Today, “Ahab” Moldea, mindful of his dangerous past, persists in seeking: where is the body of Jimmy Hoffa? Sheeran claims that he was cremated at a funeral home in Detroit. Moldea doesn’t believe it. He follows instead another track, based on clues provided by an old source, then dead, Philip (Brother) Moscato, a “soldier” of the Genovese family and partner of Sal Briguglio: owner, together with Paul Cappola, of a landfill in New Jersey, the “Brother Moscato’s dump”. And it was Paul’s son, Frank, who received his father’s confidences on his deathbed: Jimmy Hoffa’s body would be carried in a limousine at night, stuffed into a large drum, buried at Moscato's dump. Last late September Frank Cappola led Dan Moldea to the scene, let himself be filmed, indicating the point in question and signing a sworn testimony, recorded with a notary.
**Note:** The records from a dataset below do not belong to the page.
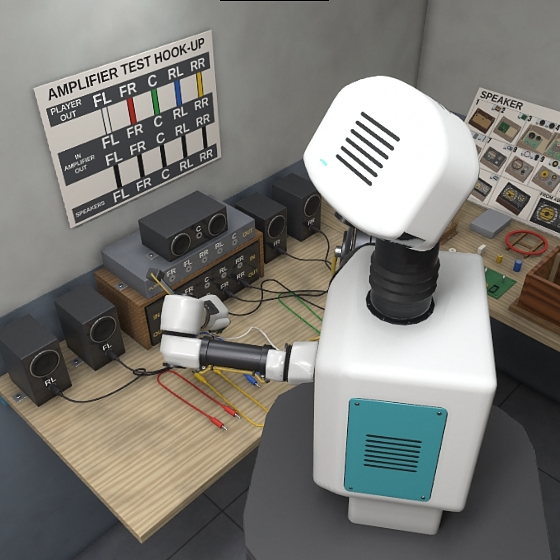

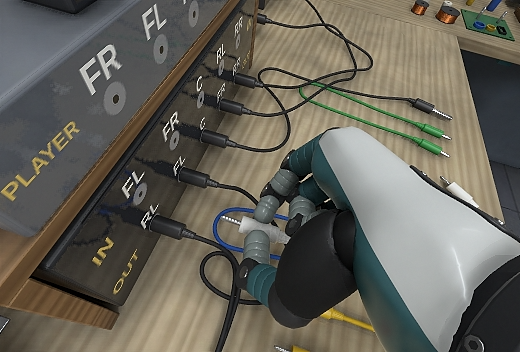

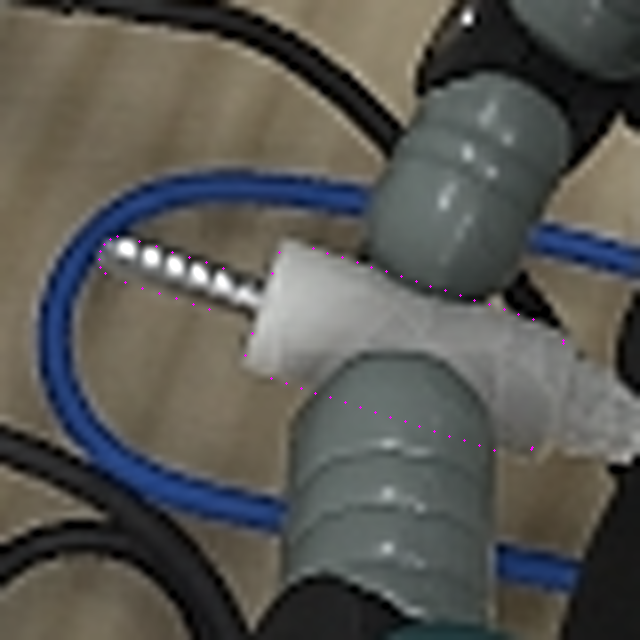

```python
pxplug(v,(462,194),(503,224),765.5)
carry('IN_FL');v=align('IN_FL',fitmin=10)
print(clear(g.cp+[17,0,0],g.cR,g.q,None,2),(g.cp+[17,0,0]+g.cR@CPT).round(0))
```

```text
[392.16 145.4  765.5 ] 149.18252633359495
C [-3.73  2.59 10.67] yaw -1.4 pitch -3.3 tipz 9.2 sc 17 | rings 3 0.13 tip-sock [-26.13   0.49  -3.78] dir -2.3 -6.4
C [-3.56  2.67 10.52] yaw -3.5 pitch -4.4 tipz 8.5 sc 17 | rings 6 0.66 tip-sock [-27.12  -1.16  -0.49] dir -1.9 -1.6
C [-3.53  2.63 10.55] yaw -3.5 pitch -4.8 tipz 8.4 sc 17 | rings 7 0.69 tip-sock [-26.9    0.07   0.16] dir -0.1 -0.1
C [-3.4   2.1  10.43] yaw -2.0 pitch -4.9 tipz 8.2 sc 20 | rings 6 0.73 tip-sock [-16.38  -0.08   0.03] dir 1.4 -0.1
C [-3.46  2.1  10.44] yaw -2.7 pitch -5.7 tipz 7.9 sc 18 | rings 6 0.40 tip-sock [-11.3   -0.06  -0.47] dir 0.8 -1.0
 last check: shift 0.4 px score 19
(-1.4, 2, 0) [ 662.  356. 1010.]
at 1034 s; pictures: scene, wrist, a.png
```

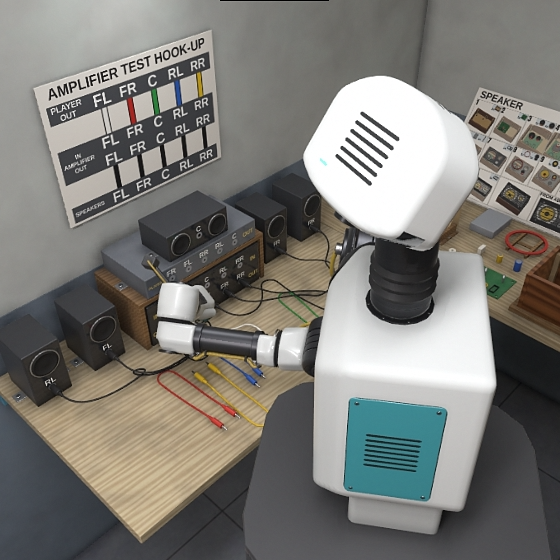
Meanwhile the book “The Irishman”, in the United States, has leapt to the top in the ranking of books in “non-fiction” list, driven by the success of the film, which Dan Moldea himself considers beautiful. Charles Brandt also mentions income agreements: “A share will go to Frank’s daughters”. The advance was about 20,000 dollars, while, for the movie rights earnings, the figure is around 120,000 dollars. Mr. Brandt stresses that, with his attorney activity, has already earned much, “million dollars”: he does not need that money. He feels very satisfied, for having solved the puzzle Hoffa, as well as other famous criminal cases, explained by Frank Sheeran. For example, that of the mobster Crazy” Joey” Gallo, murdered by the same Sheeran in 1972, at the exit from the restaurant “Umberto’s Clam House”, in Little Italy.

But what the lawyer Brandt wants to emphasize is his strategy: to press on Sheeran to persuade him to confess his crimes, little by little. Just to confess, as Sheeran did before with a priest, when he was about to die, and immediately after with him. Even a member of the Bufalino family would have confirmed that what was described in the book is true.

True? Untrue? Even Martin Scorsese asks himself this question, answering to the daily “Corriere della Sera: “In my film I stand by what Charles Brandt wrote about the end of Jimmy Hoffa, but I do not want to pass it off as truth”.